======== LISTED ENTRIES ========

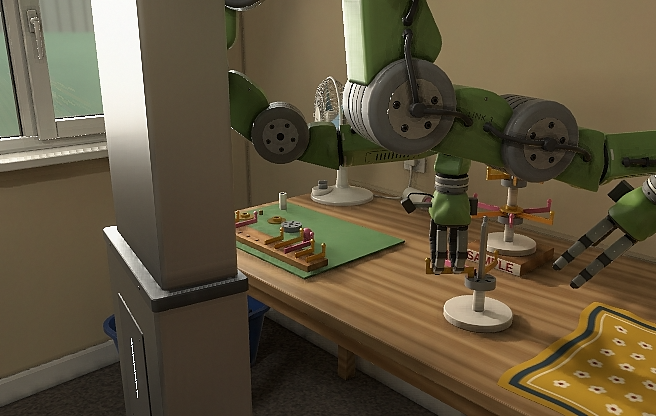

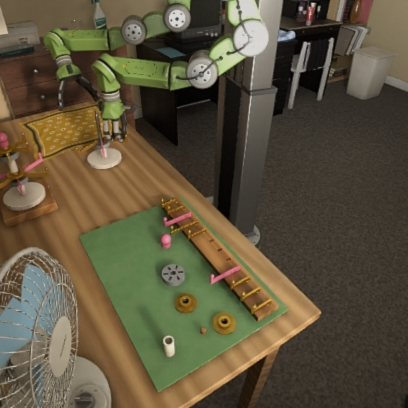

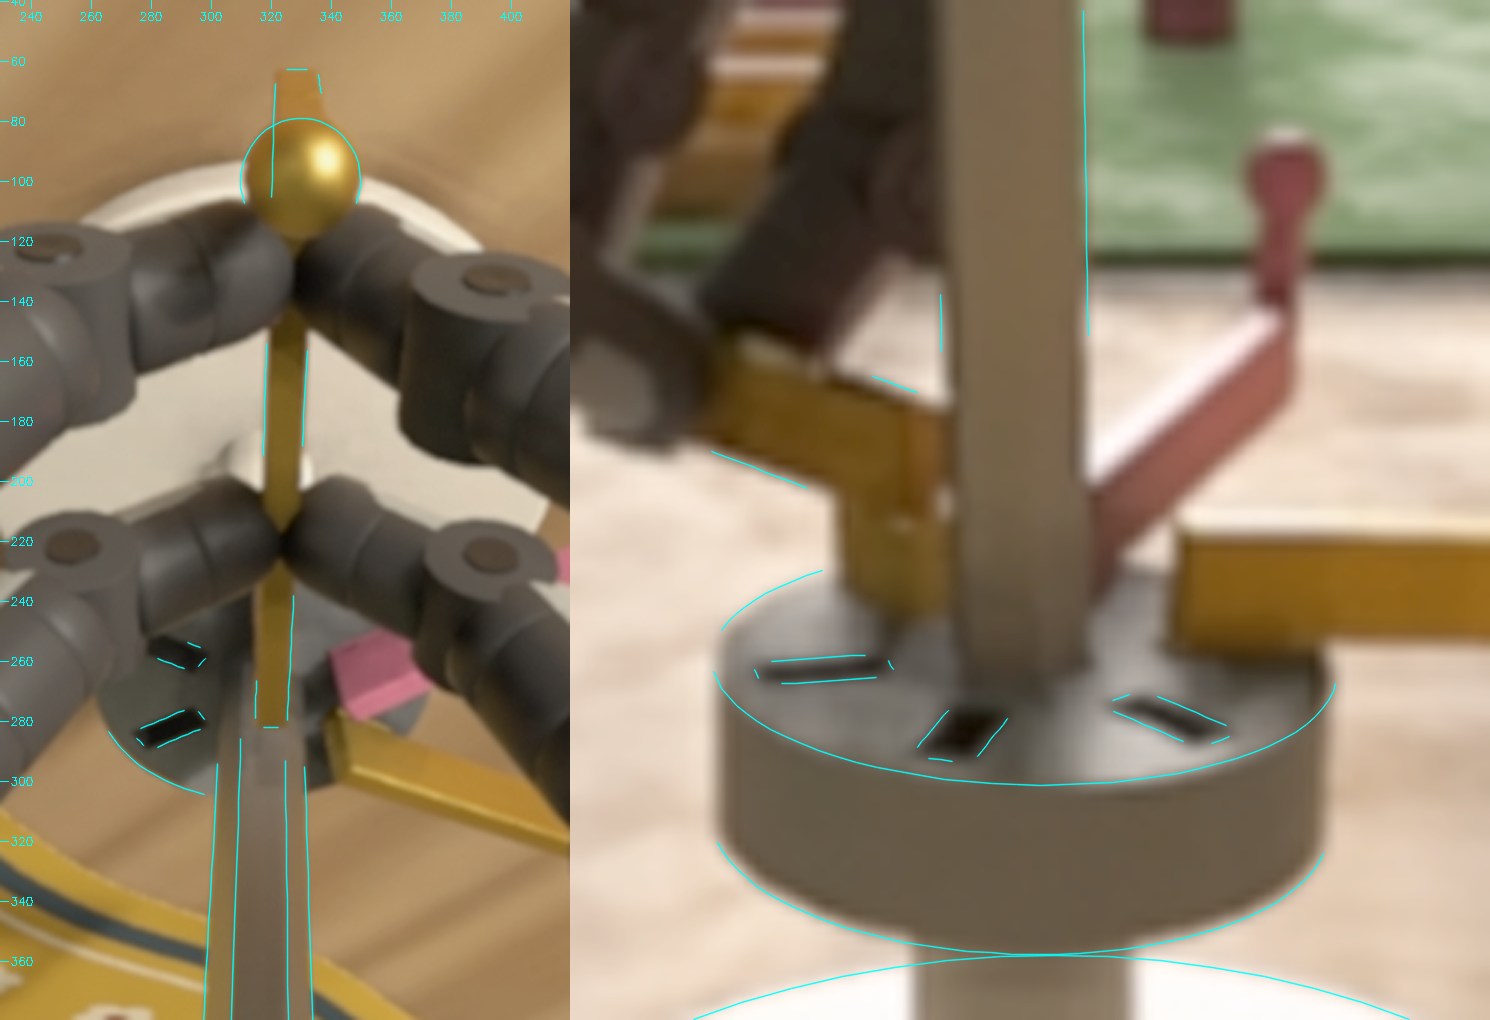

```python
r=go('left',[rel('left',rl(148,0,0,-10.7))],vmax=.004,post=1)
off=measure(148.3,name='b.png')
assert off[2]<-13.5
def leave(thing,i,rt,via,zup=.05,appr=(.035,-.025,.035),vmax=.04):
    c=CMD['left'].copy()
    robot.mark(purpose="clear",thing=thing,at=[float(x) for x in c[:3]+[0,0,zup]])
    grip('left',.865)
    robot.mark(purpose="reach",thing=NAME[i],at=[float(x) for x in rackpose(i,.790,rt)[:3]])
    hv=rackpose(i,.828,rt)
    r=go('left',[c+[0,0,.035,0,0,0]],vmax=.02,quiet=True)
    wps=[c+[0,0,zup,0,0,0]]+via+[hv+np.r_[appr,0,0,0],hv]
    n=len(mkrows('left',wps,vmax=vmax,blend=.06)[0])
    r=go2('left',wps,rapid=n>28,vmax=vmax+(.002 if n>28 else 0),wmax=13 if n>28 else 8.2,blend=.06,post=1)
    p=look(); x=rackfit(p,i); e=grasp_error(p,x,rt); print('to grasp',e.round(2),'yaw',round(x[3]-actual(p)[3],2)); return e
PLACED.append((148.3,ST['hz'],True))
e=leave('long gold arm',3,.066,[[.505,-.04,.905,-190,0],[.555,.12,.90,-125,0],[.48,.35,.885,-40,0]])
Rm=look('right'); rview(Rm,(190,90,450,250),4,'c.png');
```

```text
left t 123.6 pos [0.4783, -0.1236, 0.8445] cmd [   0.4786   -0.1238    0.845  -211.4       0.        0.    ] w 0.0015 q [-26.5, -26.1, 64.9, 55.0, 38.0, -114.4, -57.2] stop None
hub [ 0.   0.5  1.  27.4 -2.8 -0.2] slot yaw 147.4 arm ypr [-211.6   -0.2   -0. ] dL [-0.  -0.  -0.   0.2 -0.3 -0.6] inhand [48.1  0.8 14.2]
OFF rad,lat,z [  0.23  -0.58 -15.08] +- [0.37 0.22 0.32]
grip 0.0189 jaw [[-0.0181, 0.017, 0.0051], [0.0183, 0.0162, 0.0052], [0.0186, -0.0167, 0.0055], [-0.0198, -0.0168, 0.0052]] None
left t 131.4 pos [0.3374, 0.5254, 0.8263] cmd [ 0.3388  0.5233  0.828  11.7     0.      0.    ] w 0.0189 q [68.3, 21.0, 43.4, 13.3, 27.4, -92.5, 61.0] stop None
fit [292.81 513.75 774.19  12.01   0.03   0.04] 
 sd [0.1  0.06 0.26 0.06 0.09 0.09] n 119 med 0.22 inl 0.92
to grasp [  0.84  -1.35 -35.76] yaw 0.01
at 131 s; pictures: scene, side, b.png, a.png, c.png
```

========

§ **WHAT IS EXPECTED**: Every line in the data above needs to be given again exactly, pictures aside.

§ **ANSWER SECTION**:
```python
r=go('left',[rel('left',rl(148,0,0,-10.7))],vmax=.004,post=1)
off=measure(148.3,name='b.png')
assert off[2]<-13.5
def leave(thing,i,rt,via,zup=.05,appr=(.035,-.025,.035),vmax=.04):
    c=CMD['left'].copy()
    robot.mark(purpose="clear",thing=thing,at=[float(x) for x in c[:3]+[0,0,zup]])
    grip('left',.865)
    robot.mark(purpose="reach",thing=NAME[i],at=[float(x) for x in rackpose(i,.790,rt)[:3]])
    hv=rackpose(i,.828,rt)
    r=go('left',[c+[0,0,.035,0,0,0]],vmax=.02,quiet=True)
    wps=[c+[0,0,zup,0,0,0]]+via+[hv+np.r_[appr,0,0,0],hv]
    n=len(mkrows('left',wps,vmax=vmax,blend=.06)[0])
    r=go2('left',wps,rapid=n>28,vmax=vmax+(.002 if n>28 else 0),wmax=13 if n>28 else 8.2,blend=.06,post=1)
    p=look(); x=rackfit(p,i); e=grasp_error(p,x,rt); print('to grasp',e.round(2),'yaw',round(x[3]-actual(p)[3],2)); return e
PLACED.append((148.3,ST['hz'],True))
e=leave('long gold arm',3,.066,[[.505,-.04,.905,-190,0],[.555,.12,.90,-125,0],[.48,.35,.885,-40,0]])
Rm=look('right'); rview(Rm,(190,90,450,250),4,'c.png');
```

```text
left t 123.6 pos [0.4783, -0.1236, 0.8445] cmd [   0.4786   -0.1238    0.845  -211.4       0.        0.    ] w 0.0015 q [-26.5, -26.1, 64.9, 55.0, 38.0, -114.4, -57.2] stop None
hub [ 0.   0.5  1.  27.4 -2.8 -0.2] slot yaw 147.4 arm ypr [-211.6   -0.2   -0. ] dL [-0.  -0.  -0.   0.2 -0.3 -0.6] inhand [48.1  0.8 14.2]
OFF rad,lat,z [  0.23  -0.58 -15.08] +- [0.37 0.22 0.32]
grip 0.0189 jaw [[-0.0181, 0.017, 0.0051], [0.0183, 0.0162, 0.0052], [0.0186, -0.0167, 0.0055], [-0.0198, -0.0168, 0.0052]] None
left t 131.4 pos [0.3374, 0.5254, 0.8263] cmd [ 0.3388  0.5233  0.828  11.7     0.      0.    ] w 0.0189 q [68.3, 21.0, 43.4, 13.3, 27.4, -92.5, 61.0] stop None
fit [292.81 513.75 774.19  12.01   0.03   0.04] 
 sd [0.1  0.06 0.26 0.06 0.09 0.09] n 119 med 0.22 inl 0.92
to grasp [  0.84  -1.35 -35.76] yaw 0.01
at 131 s; pictures: scene, side, b.png, a.png, c.png
```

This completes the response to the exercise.